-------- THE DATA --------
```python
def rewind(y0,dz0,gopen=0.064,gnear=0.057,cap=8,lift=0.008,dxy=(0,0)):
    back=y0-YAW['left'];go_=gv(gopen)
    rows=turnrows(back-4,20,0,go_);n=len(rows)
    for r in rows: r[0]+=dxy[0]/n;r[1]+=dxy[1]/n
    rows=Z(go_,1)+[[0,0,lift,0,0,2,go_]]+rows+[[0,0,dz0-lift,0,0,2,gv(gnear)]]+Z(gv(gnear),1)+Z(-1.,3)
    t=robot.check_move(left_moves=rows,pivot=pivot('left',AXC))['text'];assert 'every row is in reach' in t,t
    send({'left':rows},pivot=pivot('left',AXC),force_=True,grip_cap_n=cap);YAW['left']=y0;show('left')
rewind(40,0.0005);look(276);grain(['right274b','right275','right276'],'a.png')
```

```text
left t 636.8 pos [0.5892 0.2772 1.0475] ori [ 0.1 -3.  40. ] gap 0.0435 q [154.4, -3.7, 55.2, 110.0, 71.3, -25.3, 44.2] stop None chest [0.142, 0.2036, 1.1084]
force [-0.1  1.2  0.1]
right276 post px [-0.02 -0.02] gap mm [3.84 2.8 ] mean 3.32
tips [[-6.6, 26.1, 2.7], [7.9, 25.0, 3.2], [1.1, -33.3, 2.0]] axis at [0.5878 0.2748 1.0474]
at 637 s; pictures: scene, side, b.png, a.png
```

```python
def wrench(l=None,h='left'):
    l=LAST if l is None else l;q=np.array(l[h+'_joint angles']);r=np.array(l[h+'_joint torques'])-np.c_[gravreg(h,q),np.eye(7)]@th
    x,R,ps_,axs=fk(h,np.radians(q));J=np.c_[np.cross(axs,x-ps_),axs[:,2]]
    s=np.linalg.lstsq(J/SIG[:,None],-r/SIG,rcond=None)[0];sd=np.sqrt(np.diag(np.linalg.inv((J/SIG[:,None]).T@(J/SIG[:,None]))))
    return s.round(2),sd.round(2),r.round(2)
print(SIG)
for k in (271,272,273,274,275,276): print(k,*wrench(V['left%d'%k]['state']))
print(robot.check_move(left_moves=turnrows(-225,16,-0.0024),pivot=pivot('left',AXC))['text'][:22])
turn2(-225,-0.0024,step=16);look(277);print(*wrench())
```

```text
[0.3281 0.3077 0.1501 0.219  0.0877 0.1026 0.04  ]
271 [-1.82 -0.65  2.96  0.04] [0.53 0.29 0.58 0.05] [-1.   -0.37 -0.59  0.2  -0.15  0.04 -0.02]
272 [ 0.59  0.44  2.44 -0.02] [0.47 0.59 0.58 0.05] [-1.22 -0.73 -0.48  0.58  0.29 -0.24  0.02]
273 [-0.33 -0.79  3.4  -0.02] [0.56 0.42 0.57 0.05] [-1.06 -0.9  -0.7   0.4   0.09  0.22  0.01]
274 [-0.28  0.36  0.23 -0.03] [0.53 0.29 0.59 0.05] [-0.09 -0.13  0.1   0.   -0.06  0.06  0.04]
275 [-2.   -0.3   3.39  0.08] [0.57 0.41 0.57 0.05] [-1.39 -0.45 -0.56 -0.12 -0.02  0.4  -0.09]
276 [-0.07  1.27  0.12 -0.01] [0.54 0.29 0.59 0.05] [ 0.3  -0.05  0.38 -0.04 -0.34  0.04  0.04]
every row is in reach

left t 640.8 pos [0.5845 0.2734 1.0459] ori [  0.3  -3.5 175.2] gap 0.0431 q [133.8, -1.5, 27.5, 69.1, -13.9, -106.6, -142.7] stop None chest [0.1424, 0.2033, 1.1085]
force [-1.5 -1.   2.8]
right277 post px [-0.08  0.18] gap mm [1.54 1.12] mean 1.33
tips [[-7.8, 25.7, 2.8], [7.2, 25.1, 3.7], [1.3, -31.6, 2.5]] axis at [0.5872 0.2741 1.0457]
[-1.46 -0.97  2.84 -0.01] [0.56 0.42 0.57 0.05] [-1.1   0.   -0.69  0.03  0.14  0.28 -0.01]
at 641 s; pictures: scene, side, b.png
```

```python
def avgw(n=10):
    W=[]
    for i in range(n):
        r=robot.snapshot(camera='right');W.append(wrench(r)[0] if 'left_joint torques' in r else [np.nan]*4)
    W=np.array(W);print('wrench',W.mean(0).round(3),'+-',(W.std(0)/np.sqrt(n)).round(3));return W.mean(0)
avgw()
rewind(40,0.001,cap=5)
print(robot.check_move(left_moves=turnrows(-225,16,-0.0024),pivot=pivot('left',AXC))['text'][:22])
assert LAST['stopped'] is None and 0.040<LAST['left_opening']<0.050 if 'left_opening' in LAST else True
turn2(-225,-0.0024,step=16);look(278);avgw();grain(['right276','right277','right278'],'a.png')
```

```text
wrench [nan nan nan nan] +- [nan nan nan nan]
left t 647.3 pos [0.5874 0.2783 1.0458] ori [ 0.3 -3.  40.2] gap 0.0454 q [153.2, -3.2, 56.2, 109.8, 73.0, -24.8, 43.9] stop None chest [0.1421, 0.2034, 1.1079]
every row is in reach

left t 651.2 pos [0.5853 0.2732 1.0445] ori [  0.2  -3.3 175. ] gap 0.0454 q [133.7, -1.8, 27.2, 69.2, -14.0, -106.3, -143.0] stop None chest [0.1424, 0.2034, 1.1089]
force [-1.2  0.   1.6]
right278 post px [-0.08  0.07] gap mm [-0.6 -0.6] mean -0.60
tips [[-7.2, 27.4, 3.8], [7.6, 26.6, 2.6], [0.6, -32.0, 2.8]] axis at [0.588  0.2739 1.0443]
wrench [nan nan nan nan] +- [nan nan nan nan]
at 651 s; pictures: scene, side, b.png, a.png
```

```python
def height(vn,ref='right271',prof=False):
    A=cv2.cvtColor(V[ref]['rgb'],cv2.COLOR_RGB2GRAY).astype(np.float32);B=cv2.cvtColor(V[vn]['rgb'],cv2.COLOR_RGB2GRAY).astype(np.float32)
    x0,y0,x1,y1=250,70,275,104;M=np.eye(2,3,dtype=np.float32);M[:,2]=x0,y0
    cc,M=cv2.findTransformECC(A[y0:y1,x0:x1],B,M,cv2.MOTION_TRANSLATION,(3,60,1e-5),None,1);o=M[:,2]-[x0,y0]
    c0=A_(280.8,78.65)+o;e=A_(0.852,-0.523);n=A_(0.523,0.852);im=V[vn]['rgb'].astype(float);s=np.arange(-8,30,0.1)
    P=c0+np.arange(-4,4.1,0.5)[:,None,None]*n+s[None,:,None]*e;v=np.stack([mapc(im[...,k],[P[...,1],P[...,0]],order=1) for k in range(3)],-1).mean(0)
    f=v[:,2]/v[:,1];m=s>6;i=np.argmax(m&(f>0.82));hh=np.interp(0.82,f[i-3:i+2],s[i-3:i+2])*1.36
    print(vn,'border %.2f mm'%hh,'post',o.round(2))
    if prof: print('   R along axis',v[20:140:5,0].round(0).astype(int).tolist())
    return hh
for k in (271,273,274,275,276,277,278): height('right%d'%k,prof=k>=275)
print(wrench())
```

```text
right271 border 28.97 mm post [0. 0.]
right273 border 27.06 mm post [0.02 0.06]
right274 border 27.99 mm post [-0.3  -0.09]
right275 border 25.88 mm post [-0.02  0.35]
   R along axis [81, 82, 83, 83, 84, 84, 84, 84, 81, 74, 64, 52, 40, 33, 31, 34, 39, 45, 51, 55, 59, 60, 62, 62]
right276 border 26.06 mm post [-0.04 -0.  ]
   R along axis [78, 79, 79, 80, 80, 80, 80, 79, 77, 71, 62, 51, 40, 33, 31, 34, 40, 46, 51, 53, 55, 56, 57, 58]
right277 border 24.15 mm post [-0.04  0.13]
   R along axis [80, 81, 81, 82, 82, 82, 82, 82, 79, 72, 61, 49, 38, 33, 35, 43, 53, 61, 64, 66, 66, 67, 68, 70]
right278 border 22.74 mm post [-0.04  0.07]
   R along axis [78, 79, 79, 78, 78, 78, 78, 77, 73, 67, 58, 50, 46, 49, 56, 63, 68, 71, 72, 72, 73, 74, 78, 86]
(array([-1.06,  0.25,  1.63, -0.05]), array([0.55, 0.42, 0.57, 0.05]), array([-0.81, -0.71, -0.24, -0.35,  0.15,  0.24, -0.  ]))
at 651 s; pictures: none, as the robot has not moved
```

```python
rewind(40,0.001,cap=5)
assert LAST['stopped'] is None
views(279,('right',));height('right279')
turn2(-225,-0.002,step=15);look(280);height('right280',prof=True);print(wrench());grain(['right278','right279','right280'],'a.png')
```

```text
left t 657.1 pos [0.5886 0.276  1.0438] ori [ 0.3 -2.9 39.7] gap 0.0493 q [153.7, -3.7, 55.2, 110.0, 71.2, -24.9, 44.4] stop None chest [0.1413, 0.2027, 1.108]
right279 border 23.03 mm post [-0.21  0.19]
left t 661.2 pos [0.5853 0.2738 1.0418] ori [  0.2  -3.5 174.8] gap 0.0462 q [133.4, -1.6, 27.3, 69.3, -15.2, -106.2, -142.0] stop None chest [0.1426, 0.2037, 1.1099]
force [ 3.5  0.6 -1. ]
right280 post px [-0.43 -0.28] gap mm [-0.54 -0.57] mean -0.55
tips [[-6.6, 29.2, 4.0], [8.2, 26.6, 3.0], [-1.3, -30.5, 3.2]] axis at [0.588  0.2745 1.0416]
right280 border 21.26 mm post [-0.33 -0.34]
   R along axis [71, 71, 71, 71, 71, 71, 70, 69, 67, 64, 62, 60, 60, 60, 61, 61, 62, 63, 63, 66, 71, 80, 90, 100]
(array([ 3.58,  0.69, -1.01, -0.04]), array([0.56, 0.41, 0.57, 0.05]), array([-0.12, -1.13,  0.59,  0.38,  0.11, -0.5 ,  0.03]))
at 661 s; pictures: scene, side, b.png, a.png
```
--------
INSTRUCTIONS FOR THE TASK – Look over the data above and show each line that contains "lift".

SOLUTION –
def rewind(y0,dz0,gopen=0.064,gnear=0.057,cap=8,lift=0.008,dxy=(0,0)):
    rows=Z(go_,1)+[[0,0,lift,0,0,2,go_]]+rows+[[0,0,dz0-lift,0,0,2,gv(gnear)]]+Z(gv(gnear),1)+Z(-1.,3)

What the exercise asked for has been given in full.